O limite entre realidade e ficção, a paixão pelo cinema, que se traduz em uma exclusividade absoluta a seu meio de expressão – e a alcunha que o denominou o mais cinéfilo entre os diretores brasileiros –, o estilo sofisticado e principalmente uma trajetória que começou na Boca do Lixo paulistana, aprendendo na prática com artesãos como Ody Fraga e Cláudio Portioli, para em seguida evoluir em direção a um cinema personalíssimo e inconfundível, são algumas das principais características de Guilherme de Almeida Prado, um dos mais talentosos diretores do Brasil. Foi utilizando toda essa gama de particularidades que ele conseguiu os maiores sucessos de sua carreira: A Dama do Cine Shangai; Perfume de Gardênia; A Hora Mágica e Onde Andará Dulce Veiga?, além de toda uma aura de cineasta cult apreciada e seguida por admiradores os mais diversos – os mesmos que aguardam um filme seu a cada cinco, oito ou dez anos, não porque ele queira ser assim, mas sobretudo pela dificuldade de se levar a cabo uma carreira muitas vezes prejudicada pela incompreensão e até certa impopularidade se comparada a de outros diretores.

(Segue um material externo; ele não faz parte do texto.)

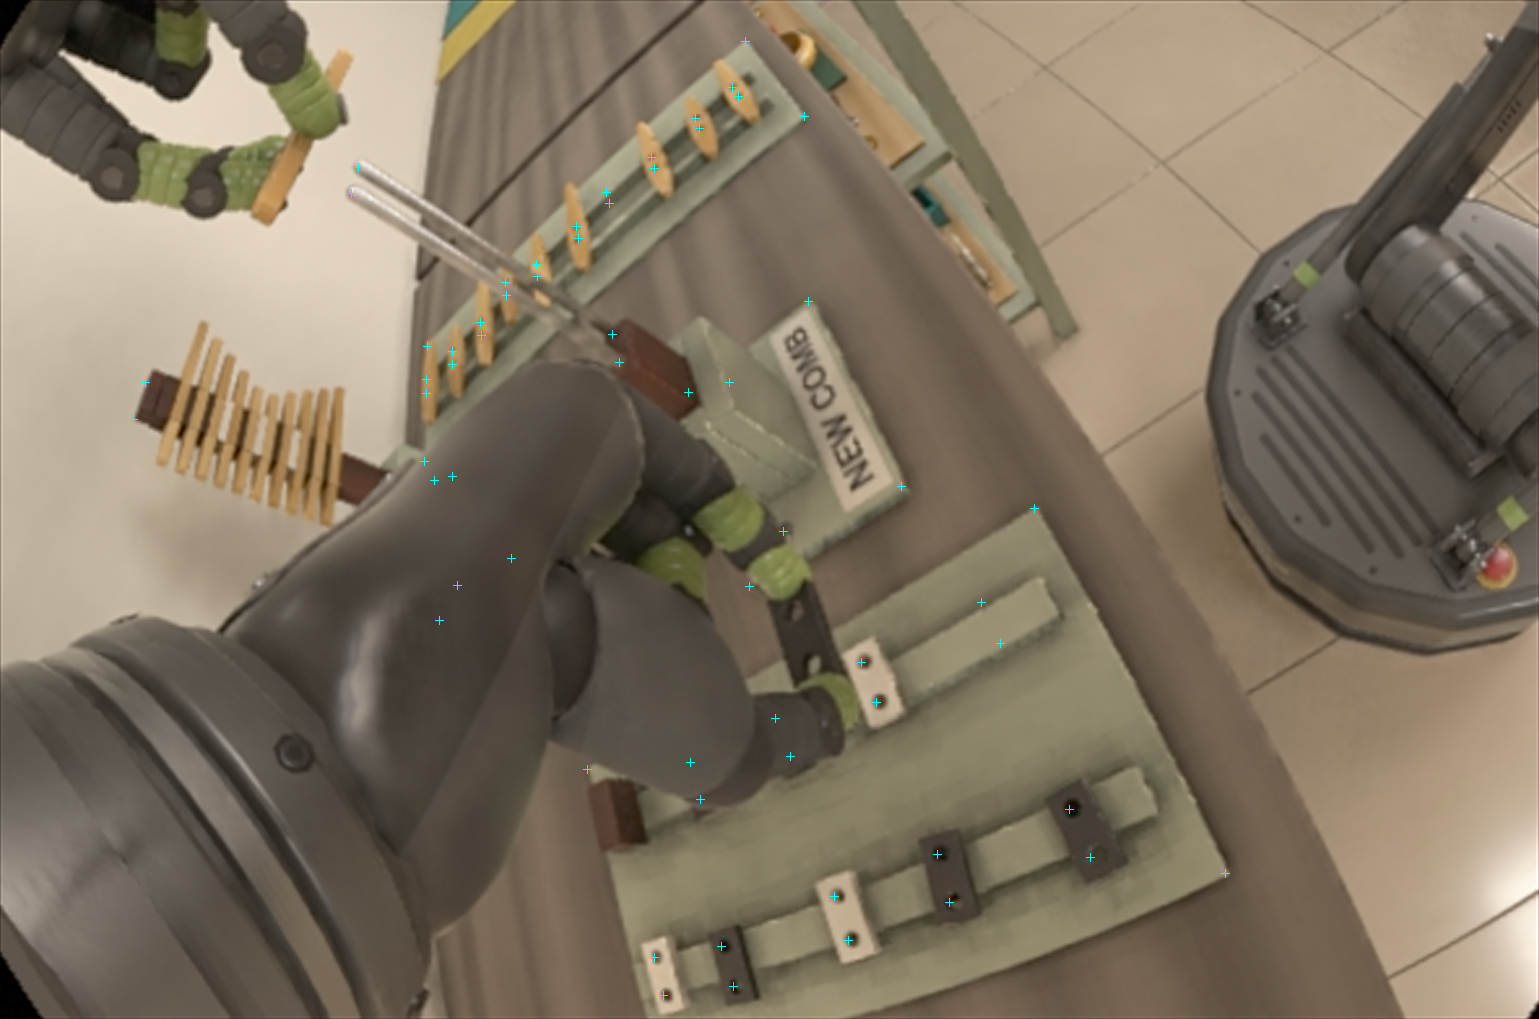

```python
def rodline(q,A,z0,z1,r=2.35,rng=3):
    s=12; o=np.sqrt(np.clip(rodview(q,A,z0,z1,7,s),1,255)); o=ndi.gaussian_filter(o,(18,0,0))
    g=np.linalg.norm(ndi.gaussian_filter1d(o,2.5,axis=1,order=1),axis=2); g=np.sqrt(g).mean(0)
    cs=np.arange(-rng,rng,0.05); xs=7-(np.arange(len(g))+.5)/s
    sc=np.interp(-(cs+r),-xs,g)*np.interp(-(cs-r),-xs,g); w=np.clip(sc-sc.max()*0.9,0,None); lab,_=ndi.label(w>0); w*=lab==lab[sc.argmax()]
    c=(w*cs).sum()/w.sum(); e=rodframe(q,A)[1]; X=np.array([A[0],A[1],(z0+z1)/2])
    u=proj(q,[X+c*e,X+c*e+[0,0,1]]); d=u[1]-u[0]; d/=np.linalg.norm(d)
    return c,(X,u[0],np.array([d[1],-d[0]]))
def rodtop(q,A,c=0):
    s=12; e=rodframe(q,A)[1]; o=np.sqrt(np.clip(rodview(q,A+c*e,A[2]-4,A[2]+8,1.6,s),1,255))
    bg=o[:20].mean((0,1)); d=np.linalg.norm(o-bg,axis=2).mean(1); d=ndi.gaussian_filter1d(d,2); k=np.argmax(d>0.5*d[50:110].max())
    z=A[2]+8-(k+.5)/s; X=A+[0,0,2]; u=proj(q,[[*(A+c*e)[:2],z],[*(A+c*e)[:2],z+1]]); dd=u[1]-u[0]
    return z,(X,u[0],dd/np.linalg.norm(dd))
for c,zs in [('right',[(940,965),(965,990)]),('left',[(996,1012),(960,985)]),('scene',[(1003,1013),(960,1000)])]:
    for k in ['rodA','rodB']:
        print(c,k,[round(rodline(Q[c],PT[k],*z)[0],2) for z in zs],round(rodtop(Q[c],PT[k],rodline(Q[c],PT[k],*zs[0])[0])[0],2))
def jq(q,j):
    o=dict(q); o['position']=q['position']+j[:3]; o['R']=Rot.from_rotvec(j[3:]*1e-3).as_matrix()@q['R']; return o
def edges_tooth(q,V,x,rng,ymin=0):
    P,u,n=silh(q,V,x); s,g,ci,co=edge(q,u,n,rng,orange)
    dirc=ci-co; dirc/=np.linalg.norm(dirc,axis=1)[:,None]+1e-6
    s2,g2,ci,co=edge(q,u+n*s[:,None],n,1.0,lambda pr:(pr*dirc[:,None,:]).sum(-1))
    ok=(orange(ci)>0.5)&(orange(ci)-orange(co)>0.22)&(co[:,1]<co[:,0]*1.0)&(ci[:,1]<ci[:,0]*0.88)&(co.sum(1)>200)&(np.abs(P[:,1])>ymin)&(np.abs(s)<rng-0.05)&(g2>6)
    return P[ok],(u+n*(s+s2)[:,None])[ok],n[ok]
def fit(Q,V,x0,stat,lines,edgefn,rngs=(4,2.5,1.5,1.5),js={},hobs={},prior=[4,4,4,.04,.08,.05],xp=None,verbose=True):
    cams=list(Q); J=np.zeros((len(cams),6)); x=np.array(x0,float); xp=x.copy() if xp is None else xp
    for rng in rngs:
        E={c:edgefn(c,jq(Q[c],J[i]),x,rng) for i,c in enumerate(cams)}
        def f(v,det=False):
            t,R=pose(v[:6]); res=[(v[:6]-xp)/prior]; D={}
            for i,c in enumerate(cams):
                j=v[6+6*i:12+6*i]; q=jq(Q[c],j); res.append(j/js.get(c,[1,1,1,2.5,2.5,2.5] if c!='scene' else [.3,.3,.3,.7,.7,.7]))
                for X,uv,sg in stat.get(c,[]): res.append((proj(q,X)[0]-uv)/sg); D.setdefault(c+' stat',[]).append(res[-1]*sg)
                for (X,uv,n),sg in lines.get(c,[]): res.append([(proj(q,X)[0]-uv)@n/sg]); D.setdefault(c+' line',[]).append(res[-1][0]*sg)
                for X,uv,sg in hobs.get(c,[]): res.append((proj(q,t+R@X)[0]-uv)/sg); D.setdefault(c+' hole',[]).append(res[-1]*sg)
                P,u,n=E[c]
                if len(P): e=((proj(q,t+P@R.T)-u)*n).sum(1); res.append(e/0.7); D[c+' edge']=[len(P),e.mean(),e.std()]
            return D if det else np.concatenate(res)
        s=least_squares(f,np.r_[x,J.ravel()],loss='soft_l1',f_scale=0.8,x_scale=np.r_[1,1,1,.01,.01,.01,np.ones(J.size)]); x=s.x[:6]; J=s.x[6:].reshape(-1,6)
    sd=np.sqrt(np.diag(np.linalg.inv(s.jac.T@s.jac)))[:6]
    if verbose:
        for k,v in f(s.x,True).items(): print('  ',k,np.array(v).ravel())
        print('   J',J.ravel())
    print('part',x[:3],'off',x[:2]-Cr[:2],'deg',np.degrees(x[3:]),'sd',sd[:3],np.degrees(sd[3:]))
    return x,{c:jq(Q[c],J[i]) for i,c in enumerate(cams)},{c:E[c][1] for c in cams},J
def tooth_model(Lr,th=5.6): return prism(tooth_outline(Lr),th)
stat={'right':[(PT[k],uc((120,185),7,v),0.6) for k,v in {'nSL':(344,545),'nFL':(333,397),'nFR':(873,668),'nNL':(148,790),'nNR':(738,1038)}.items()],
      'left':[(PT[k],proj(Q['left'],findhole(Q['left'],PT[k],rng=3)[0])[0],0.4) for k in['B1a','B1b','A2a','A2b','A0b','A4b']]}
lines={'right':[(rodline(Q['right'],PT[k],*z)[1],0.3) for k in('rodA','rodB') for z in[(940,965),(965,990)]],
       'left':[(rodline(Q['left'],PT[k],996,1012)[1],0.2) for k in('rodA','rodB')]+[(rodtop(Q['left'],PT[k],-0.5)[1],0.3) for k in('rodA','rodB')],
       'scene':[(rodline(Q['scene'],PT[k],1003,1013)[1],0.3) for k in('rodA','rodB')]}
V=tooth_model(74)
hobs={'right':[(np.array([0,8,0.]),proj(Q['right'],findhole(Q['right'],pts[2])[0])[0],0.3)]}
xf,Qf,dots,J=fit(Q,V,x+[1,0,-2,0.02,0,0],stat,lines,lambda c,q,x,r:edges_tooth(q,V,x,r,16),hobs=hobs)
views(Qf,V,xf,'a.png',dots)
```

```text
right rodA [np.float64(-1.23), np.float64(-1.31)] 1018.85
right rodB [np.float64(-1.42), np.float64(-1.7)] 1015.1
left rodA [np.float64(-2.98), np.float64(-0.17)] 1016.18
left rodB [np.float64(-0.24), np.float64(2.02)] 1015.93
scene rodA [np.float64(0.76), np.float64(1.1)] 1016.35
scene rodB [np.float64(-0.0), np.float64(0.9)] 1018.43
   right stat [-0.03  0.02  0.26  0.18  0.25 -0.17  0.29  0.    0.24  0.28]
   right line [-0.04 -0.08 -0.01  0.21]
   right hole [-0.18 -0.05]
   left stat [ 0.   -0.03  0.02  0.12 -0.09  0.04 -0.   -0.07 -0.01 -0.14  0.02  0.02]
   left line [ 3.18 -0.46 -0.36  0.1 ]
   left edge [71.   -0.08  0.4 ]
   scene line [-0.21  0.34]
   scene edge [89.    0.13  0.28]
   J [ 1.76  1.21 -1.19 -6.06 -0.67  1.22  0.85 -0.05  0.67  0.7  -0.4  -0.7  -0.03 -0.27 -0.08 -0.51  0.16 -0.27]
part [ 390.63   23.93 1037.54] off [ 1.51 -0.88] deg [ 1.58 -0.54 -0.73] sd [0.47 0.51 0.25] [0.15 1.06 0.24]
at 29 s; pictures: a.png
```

Nascido em Ribeirão Preto, cidade, segundo ele, “onde não havia muita coisa a fazer”, e, na qual ele descobriu o cinema na juventude – “indo assistir aos filmes praticamente todas as tardes” – e onde aliás começou a fazer experimentos com o Super 8, Guilherme se formou em Engenharia pelo Mackenzie em São Paulo, a metrópole que a família acabou por adotar depois da venda da única casa que tinha em Ribeirão. Sempre soube que queria era o cinema. Começou como assistente em produções para a pornochanchada que se fazia na capital paulista nos anos 1970 e, logo depois, estreava no longa-metragem com uma produção de baixo orçamento, As Taras de Todos Nós, que se tornou enorme sucesso popular. E foi graças a ele que, aos poucos, evoluiu para um cinema mais pessoal, com Flor do Desejo, já circundando os elementos que o tornariam conhecido e que explodiriam em seu filme seguinte, A Dama do Cine Shangai, vencedor de inúmeros prêmios nacionais e internacionais.

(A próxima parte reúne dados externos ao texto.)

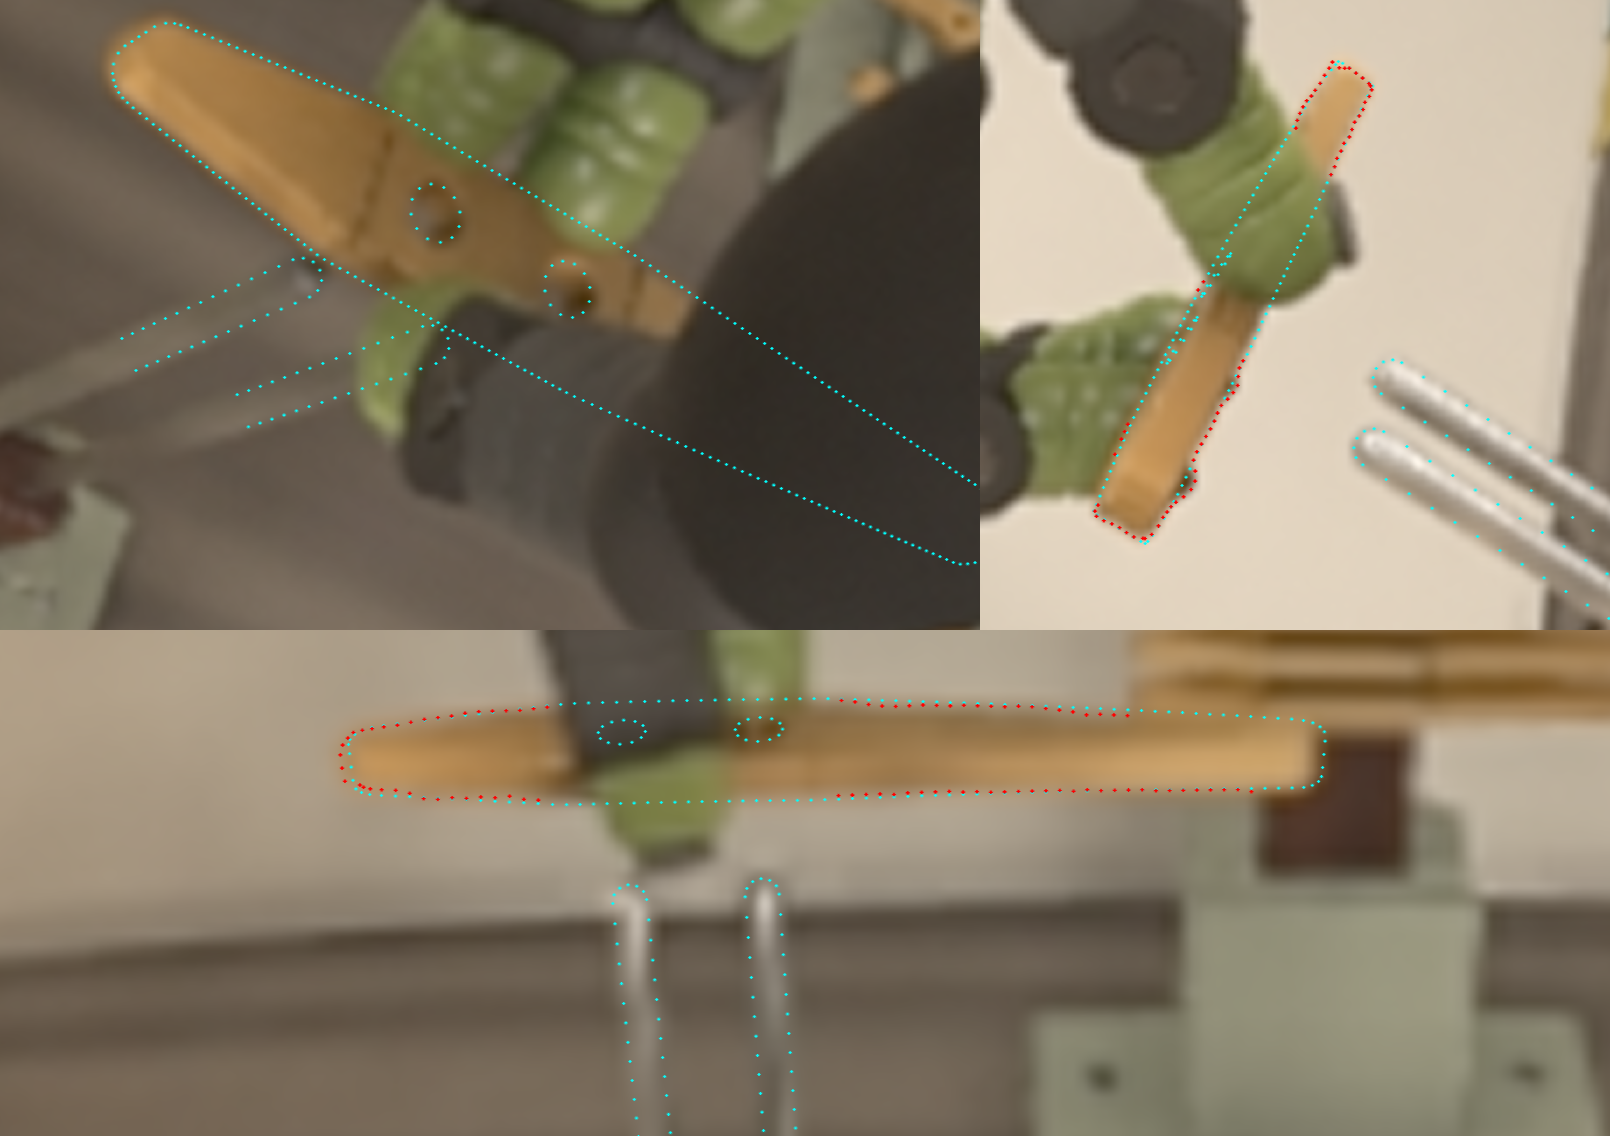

Foi também o único diretor de cinema no Brasil a ter um filme em produção quando da extinção da Embrafilme no início da década de 1990 – e não demorou para, com a produção seguinte, A Hora Mágica, ajudar a estabelecer a carreira tanto da produtora Sara Silveira quanto a do amigo Carlos Reichenbach, que, através do filme, puderam levantar a Dezenove Som & Imagem. Ainda nos anos 1990, Guilherme quase chegou a dirigir o projeto de Ed Wood, “mas na última hora entrou em cena o Tim Burton, e o produtor me preteriu das negociações”, uma das inúmeras e saborosas histórias que compõem sua biografia. Fez sua estreia como ator em É Quase Verdade, do amigo Emanuel Mendes, em 2014, no papel de um típico diretor de terceiro mundo e que dá um depoimento avassalador sobre o que pensa do cinema e do Brasil.
Os dois se conheceram em 1998, quando Mendes chegou a levar o roteiro de seu primeiro curta-metragem para o colega ler. Perceberam que tinham muitas coisas em comum, não apenas no estilo, nos gostos, mas sobre a própria reflexão ligada ao meio no qual escolheram trabalhar. “Foi natural a escolha do Guilherme para o É Quase Verdade“, diz A. Nakamura, produtor da Sincronia. “Muito do que ele passou (ainda passa) em relação às suas escolhas estéticas, o não trabalhar com o clichê, o nadar contra a corrente, com o que se espera de um cineasta, dito, brasileiro, o Emanuel de uma certa forma também passou, com os curtas dele. O depoimento do Guilherme no filme, afinal de contas, é um enorme desabafo sobre essa ideia de a verdade estar sempre lá fora, no exterior, sobre o que a Europa e os EUA, regiões dominantes da arte e da cultura em geral, impõem ao restante do mundo.” Uma ideia, aliás, a qual só deixa entrever ainda mais o estilo pessoal, apaixonante e inventivo de Guilherme.